I Kor 13 : 4a (kasih
itu sabar, kasih itu murah hati)
Salah satu kriteria
KASIH adalah MURAH HATI. Murah hati setara dengan pemurah yang berarti senang
memberi, juga memiliki kebaikan hati serta kasih dan sayang (KBBI). Seorang
yang mengasihi memiliki kecenderungan untuk memberi atau membagi-bagikan apa
yang dimiliki kepada orang lain. Ada juga yang mengatakan : orang yang memberi
belum tentu mengasihi, namun orang yang mengasihi sudah pasti senang memberi.
Seperti Yesus,
karena kasih-NYA pada manusia Dia rela memberikan seluruh hidup-NYA sebagai
korban tebusan. Supaya jangan ada manusia yang binasa melainkan beroleh
kehidupan yang kekal.
Mendengar istilah
memberi atau murah hati, pasti spontan kita berpikir,”Apa yang bisa aku
berikan??”Yes, memberi memang harus dari
apa yang kita punya. Jadi orang yang memberi sudah pasti karena dia memiliki
(sudah menerima), namun orang yang memiliki belum tentu punya hati untuk
memberi (berbagi).

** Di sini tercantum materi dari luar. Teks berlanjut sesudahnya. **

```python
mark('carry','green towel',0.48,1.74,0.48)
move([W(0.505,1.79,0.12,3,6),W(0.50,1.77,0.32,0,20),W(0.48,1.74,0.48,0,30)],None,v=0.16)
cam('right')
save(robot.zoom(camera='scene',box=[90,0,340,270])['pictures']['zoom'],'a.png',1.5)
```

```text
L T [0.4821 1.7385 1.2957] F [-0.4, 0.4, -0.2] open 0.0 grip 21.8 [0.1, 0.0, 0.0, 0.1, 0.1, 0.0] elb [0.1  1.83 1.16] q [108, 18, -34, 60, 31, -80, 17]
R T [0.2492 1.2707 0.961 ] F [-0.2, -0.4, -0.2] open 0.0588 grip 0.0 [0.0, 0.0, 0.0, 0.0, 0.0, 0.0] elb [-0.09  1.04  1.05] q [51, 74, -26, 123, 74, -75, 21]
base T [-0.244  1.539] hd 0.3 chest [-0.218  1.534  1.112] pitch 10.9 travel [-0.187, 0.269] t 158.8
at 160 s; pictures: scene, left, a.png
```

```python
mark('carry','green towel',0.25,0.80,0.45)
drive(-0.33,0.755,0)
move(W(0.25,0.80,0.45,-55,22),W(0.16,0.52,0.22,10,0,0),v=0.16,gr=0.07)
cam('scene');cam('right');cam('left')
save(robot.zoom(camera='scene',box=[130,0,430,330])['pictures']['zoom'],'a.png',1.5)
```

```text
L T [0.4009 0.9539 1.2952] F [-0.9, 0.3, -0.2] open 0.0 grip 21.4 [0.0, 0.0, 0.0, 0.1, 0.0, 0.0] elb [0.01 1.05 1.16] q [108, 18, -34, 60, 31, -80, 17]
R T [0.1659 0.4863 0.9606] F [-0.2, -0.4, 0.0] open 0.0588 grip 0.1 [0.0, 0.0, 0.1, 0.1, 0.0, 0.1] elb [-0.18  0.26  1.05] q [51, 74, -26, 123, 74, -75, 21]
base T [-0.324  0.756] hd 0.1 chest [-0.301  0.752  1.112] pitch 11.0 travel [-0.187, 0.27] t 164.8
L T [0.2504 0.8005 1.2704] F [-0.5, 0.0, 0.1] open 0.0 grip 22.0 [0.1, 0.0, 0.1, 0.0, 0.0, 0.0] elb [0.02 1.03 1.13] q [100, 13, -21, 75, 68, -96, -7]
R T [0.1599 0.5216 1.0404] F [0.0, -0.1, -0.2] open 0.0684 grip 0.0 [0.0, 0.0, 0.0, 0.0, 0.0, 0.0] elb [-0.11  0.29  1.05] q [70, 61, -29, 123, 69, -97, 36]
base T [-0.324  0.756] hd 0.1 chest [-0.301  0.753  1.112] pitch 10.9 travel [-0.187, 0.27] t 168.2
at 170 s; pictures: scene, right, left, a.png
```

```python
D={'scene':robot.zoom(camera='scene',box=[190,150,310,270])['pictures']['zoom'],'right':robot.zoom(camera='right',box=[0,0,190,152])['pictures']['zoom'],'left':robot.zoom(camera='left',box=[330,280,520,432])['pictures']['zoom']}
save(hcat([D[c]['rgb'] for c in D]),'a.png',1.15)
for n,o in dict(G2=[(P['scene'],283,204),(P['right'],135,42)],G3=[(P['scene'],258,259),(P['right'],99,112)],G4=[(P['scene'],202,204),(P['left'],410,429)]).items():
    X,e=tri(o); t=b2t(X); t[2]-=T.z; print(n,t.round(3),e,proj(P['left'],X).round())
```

Dan pelajaran tentang memberi seringkali menyebabkan banyak
salah sangka. Sebagian orang nyinyir
bahwa Sang Pembicara sedang meminta-minta dengan halus, sementara ada juga yang
merasa tertuduh karena secara materi tidak memiliki sesuatu yang berlebih untuk
dibagikan.
Memberi
membangkitkan rasa syukur bagi yang diberi, dan menghadirkan pujian bagi nama
Tuhan Sang Pemelihara hidup. Memberi memperkaya hati kita dengan kepuasan dan
kebahagiaan, karena dengan memberi membuat hidup kita memiliki arti.
Kembali ke
pertanyaan semula,”Apa yang bisa kita berikan?”
1. Nasihat dan teguran
Ada banyak orang yang menahan nasihat
dan teguran kepada sesamanya dengan alasan karena bukan urusannya atau segan
dengan yang diberi nasihat atau teguran. Padahal dalam banyak keadaan teguran
juga nasihat yang baik justru menyelamatkan seseorang dari kesalahan yang
fatal. (Amsal 27 :5)lebih baik teguran
yang nyata-nyata daripada kasih yang tersembunyi. Karena apa ? (Ammsal 6 : 23)karena perintah itu pelita,
dan ajaran itu cahaya, dan teguran yang mendidik itu jalan kehidupan. Nasihat,
teguran, adalah tuntunan bagi mereka yang sedang buta dan tidak tahu jalan.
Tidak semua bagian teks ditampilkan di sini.